Prior to the elections, the Court decided six cases, rejecting all
appeals. These included five “disputes”,
including: Two appeals from
non-registration of candidate lists; a case, submitted as a “dispute”, which
requested a ruling on the constitutionality of recent electoral legislation; a
dispute concerning the amount of reimbursement for campaign expenses for a
member of Parliament who left his party to run on an independent list; and a
dispute submitted by opposition parties against the location of polling
stations in one area. Another case,
brought for “supervision”, concerned the Ethics Committee’s refusal to find
that a political party should have had the opportunity to have one of its
advertisements broadcast (see below).
The division of the CC’s jurisdiction
over electoral matters is very technical, and has made the outcome of cases quite
unpredictable.
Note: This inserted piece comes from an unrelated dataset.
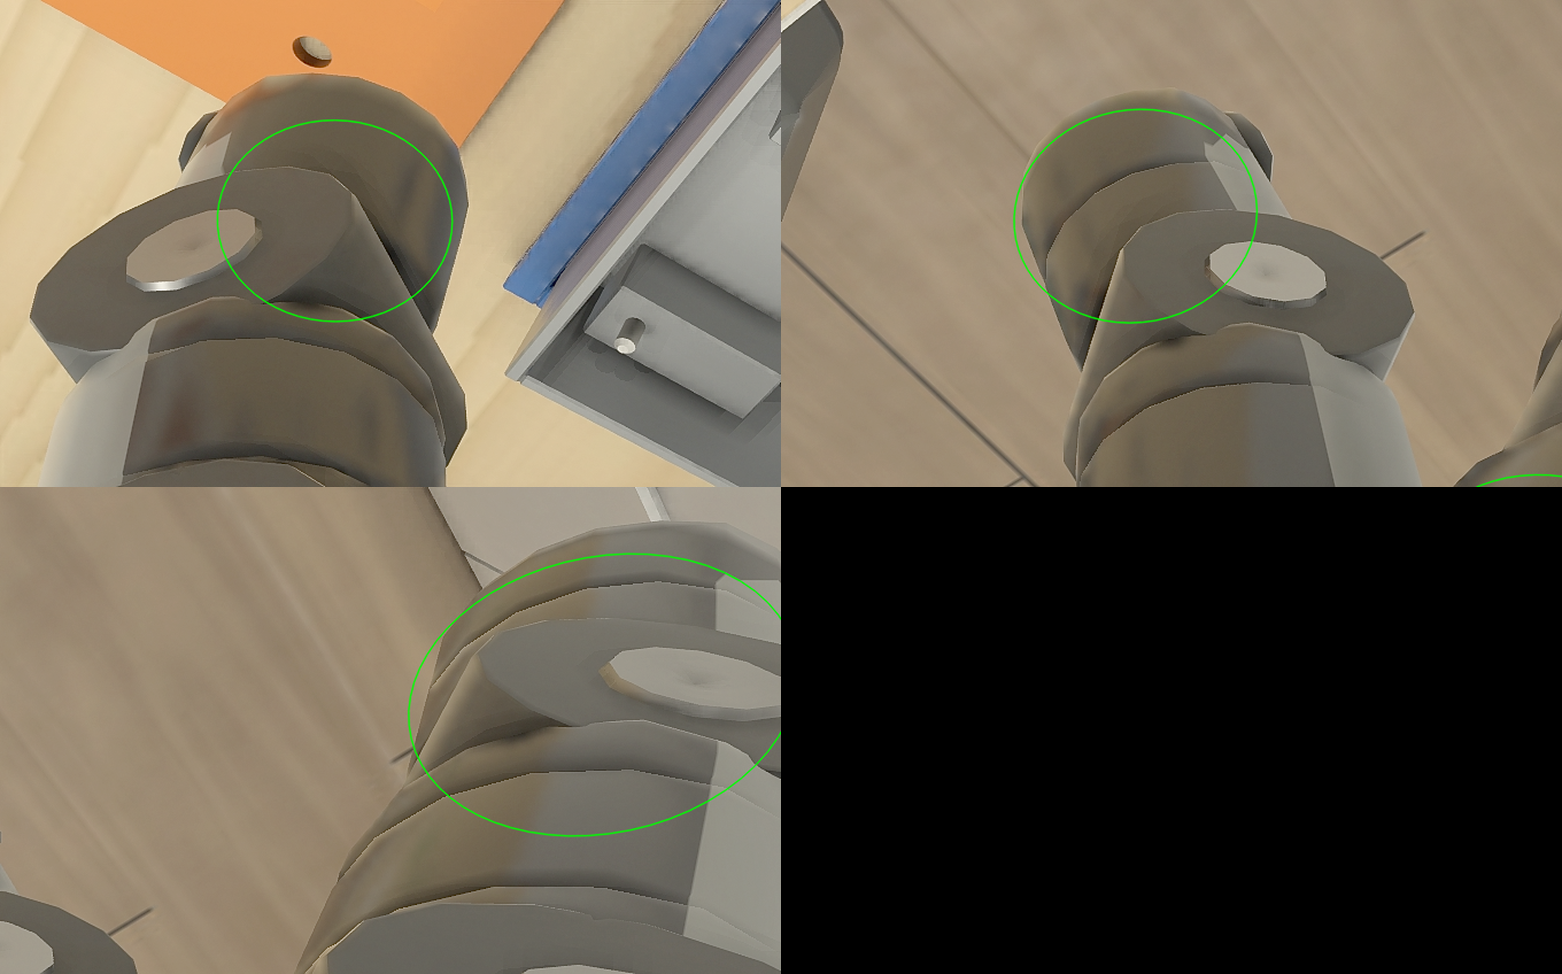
During the 2007
parliamentary elections, several significant cases submitted to the CC were
decided on purely jurisdictional grounds.
The situation was made more challenging by the fact that two different
bodies, the CC and an “Ethics Commission”, played a role in determining whether
violations had occurred.
The Ethics Commission is
created (as a “supra-partisan” body) under the electoral law, activated only
for the election campaign, and constituted of independent experts as well as
political party representatives. It
operates very informally under simple procedures, which do not include such
safeguards as publishing its agenda or notifying all affected persons of its
proceedings.
The role of the Ethics
Commission is to consider “election advertising” and related behavior of
election participants under an Election Code of Ethics maintained by the
Commission. Its main remedy for matters brought
to its attention is to release a brief announcement concerning its
determination about their ethics. In
prior years the Ethics Commission had been relatively quiescent, and prior to
the 2007 parliamentary elections the CC had actually issued an advisory
concerning its late formation (due to absence of nomination of members by the
political parties). But during the
elections a number of important issues were submitted and considered.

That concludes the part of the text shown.